The easier road surely is to blow apart; to tune each other out and walk separate paths. It’s easier to become enmeshed in our own individual things instead of carrying each other’s burdens. Choosing to tune into each other is much harder. After all, when I’m still so overwhelmed by the memory of seeing James unconscious and blue, it’s hard to stop being fearful and tend to Phillip, my love.
The World Doesn’t Always Stop to Let you Heal
As I write, tears stream down my face. This world just keeps on going. There is no pause button. No break or time out. Bills must be paid, and our taxes must be filed. The kids have to go to school, and whether my daughter feels emotionally able or not, she has to finish her senior year well so she can move on to college in the fall. If asked, all of us would say the very thing we’ve needed the most the past four months is the single thing we can’t have. A time out; a break; a breather; a reprieve.
We are exhausted. Stretched thin and sore all over. Just yesterday, my daughter had a panic attack at school over something we all know might have irritated her four months ago. Now, however, it sent her to an overwhelming, fearful place where she couldn’t cope. As I rushed to the school to help, tears streamed down my face. As I sobbed, I asked the Lord if our lives will ever feel normal again. Will we ever sit around the table and laugh again? When will I be able to confront my son about him not cleaning his room without the fear of him hurting himself? When will my husband and I have the energy to even think about intimacy? When will simple joys return? Heck, I’d even just take boring right now…

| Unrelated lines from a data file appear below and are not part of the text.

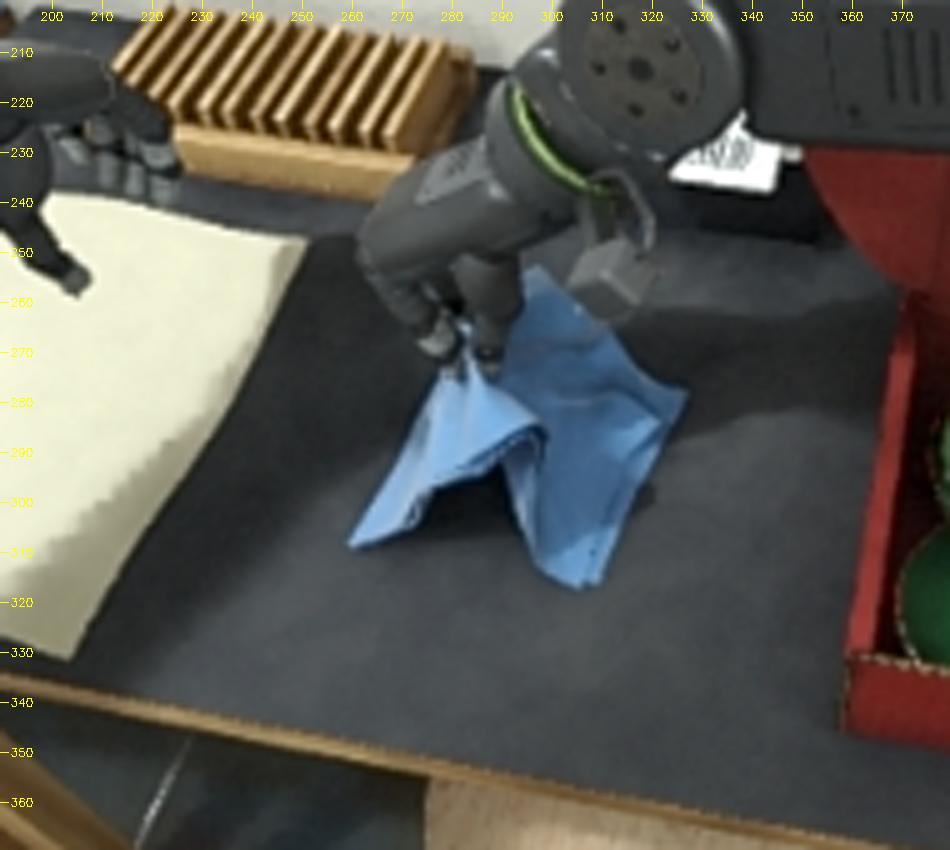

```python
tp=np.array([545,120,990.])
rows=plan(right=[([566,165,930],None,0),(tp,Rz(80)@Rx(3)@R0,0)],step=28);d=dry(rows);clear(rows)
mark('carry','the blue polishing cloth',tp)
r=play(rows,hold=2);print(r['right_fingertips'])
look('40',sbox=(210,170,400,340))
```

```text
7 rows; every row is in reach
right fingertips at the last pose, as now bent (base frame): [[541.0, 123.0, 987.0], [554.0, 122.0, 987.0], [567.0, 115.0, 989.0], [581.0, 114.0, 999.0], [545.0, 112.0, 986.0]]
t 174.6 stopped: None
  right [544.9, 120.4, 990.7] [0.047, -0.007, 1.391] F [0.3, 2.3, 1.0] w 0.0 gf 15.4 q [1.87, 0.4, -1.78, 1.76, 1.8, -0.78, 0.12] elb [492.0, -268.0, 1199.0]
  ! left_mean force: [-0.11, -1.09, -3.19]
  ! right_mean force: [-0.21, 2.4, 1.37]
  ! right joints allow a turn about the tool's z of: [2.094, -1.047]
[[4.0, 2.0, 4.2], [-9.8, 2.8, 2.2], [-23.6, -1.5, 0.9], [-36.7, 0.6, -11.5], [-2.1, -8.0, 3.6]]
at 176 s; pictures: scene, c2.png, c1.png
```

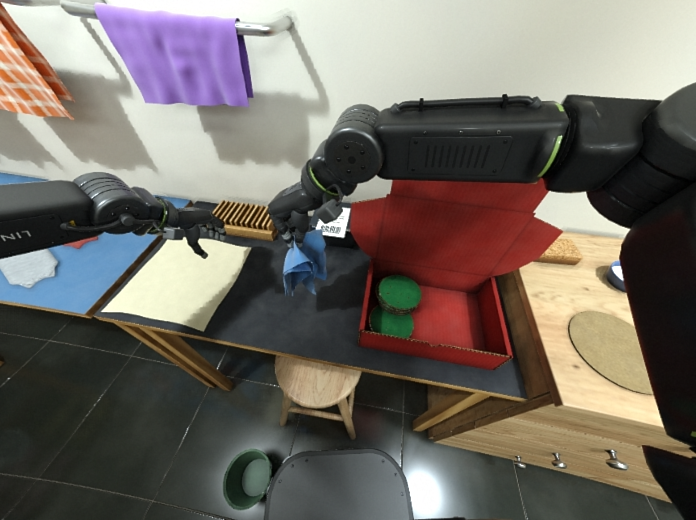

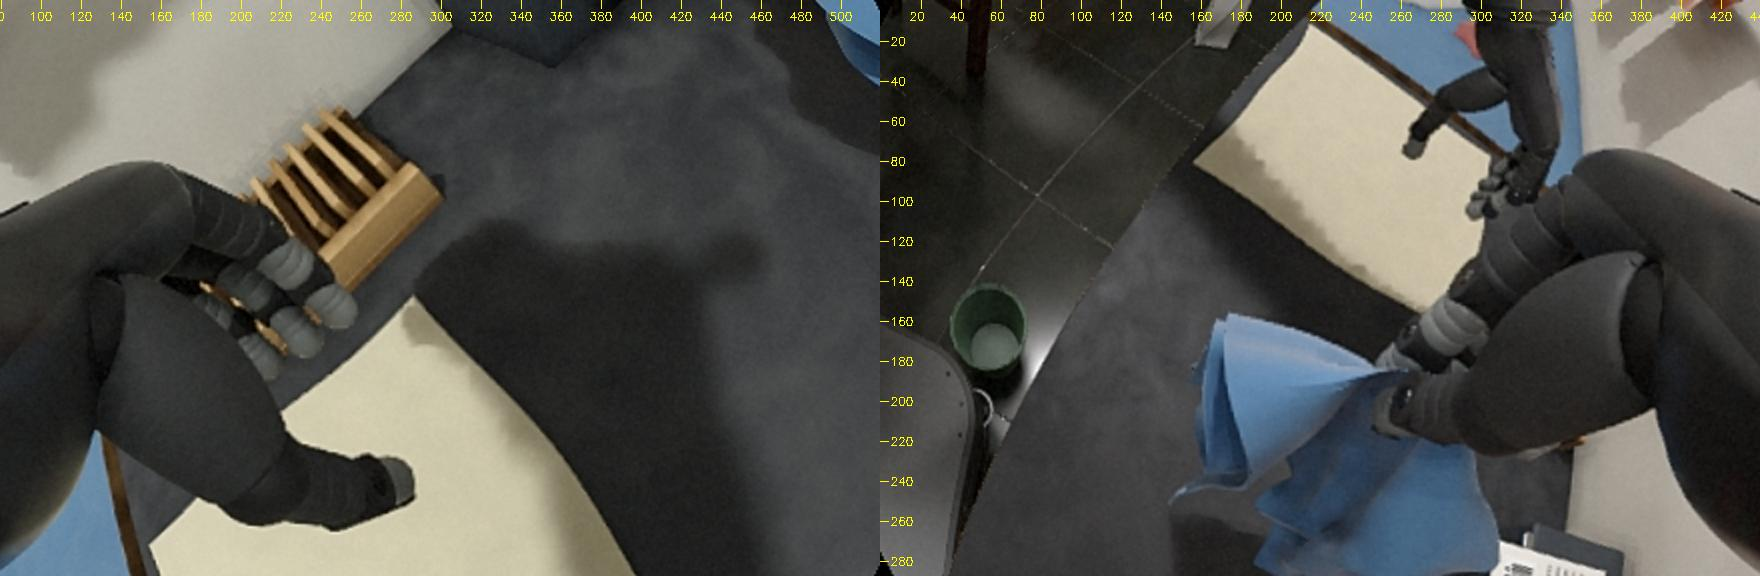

The Heavens didn’t part as my tears ran down my cheeks nor did a booming voice answer my questions. There wasn’t even a still quiet voice that came and brought comfort. When we are hurting, and are met with God’s silence, it is indeed painful.
Does that mean I toss in the towel? Is it time for me to throw my hands up in the air and curse the God I have boldly said I love?
Of course not.
My thoughts go to the story found in Mark 4:35-40
The Disciples Were Fearful Too
35 On that day, when evening had come, he said to them, “Let us go across to the other side.” 36 And leaving the crowd, they took him with them in the boat, just as he was. And other boats were with him. 37 And a great windstorm arose, and the waves were breaking into the boat, so that the boat was already filling. 38 But he was in the stern, asleep on the cushion. And they woke him and said to him, “Teacher, do you not care that we are perishing?” 39 And he awoke and rebuked the wind and said to the sea, “Peace! Be still!” And the wind ceased, and there was a great calm. 40 He said to them, “Why are you so afraid? Have you still no faith?”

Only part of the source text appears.